5. Vouloir aller trop vite
Un lombricomposteur se construit dans le temps. Si tu surcharges le bac dès le départ, il n’aura pas le temps de s’équilibrer. Dans la majorité des cas, la patience donne de bien meilleurs résultats que l’accumulation.
Comment bien démarrer dans la pratique
Si tu veux éviter les mauvaises surprises, commence simple. Les premiers apports doivent être modestes, variés et bien équilibrés. L’objectif n’est pas de “tout recycler tout de suite”, mais de laisser la colonie s’adapter.
Concrètement, tu peux partir sur un mélange de :
- épluchures de fruits et légumes en petite quantité
- un peu de marc de café
- des morceaux de carton brun déchiré
- du papier non glacé
Ensuite, observe. Si tout se passe bien, tu peux augmenter progressivement les apports. Si tu vois de l’humidité excessive, des odeurs ou une forte présence de moucherons, c’est le signe qu’il faut rééquilibrer immédiatement avec davantage de matières sèches.
Ce que cela implique pour toi, c’est une gestion très concrète : moins tu improvises, plus ton lombricomposteur devient simple à vivre au quotidien. Dans la pratique, les bons résultats viennent presque toujours d’un suivi régulier et d’apports raisonnés.
FAQ
Quels déchets mettre dans un lombricomposteur ?

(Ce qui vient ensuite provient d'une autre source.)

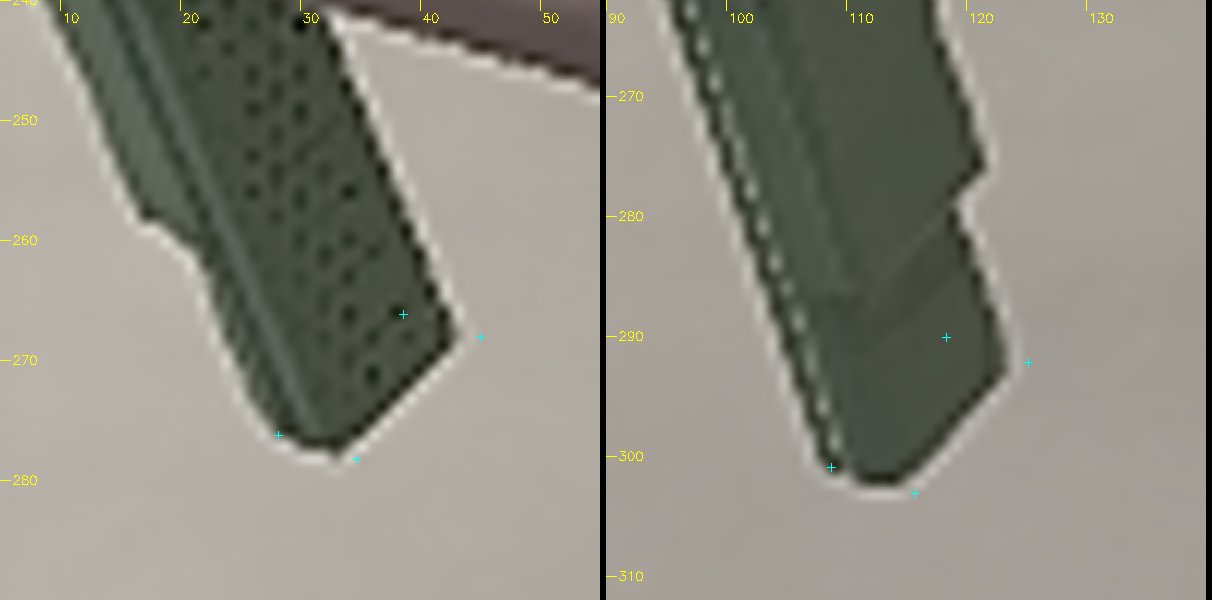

Tu peux mettre surtout des déchets de cuisine organiques comme les fruits, les légumes, le marc de café, les sachets de thé et un peu de carton brun. L’important est de les équilibrer avec des matières sèches pour éviter l’excès d’humidité. Dans la pratique, mieux vaut commencer petit et observer la réaction du bac.
Peut-on mettre des agrumes dans un lombricomposteur ?
Oui, les agrumes peuvent aller dans un lombricomposteur, mais en petites quantités. Ils sont mieux tolérés quand ils sont coupés finement et mélangés à d’autres déchets. Si ton bac est jeune, il vaut mieux éviter d’en mettre trop d’un coup.
Peut-on mettre de l’ail et des oignons dans un lombricomposteur ?
Oui, l’ail et les oignons cuits sont tout à fait lombricompostables dans la plupart des cas. Le plus important est de rester sur des quantités raisonnables et de ne pas surcharger le bac. Si tu vois une odeur forte ou une gêne, réduis simplement les apports.
Quels déchets ne faut-il jamais mettre dans un lombricomposteur ?
Il ne faut jamais mettre de produits d’entretien, de verre, de métaux, de déchets synthétiques, ni d’aliments trop salés, trop épicés ou vinaigrés. Les viandes, poissons, os et papiers glacés sont aussi à éviter. Ces déchets perturbent le milieu et peuvent provoquer des odeurs ou des déséquilibres.
Faut-il ajouter du carton dans un lombricomposteur ?
Oui, c’est même fortement recommandé. Le carton brun absorbe l’humidité, aère le bac et limite les mauvaises odeurs. En pratique, il aide à compenser les déchets de cuisine très humides comme les épluchures ou les restes de repas.
Peut-on mettre du pain rassis dans un lombricomposteur ?
Oui, le pain rassis peut être ajouté en petite quantité. Il faut toutefois éviter d’en mettre trop, car il peut vite se tasser et déséquilibrer le bac. Le mieux est de le couper en petits morceaux et de le mélanger avec des matières sèches.